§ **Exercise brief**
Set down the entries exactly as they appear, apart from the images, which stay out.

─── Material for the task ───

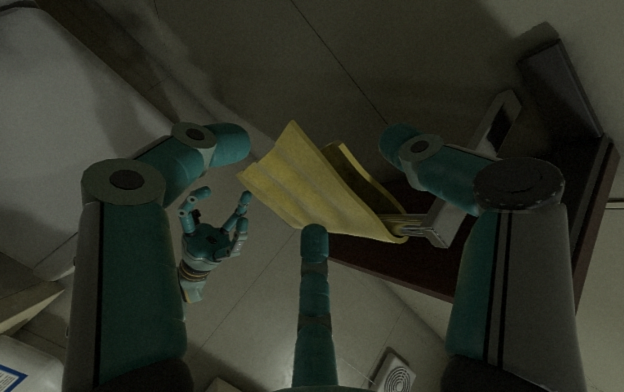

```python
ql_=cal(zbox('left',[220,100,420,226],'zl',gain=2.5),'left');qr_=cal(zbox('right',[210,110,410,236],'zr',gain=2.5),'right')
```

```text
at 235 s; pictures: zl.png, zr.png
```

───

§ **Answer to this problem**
```python
ql_=cal(zbox('left',[220,100,420,226],'zl',gain=2.5),'left');qr_=cal(zbox('right',[210,110,410,236],'zr',gain=2.5),'right')
```

```text
at 235 s; pictures: zl.png, zr.png
```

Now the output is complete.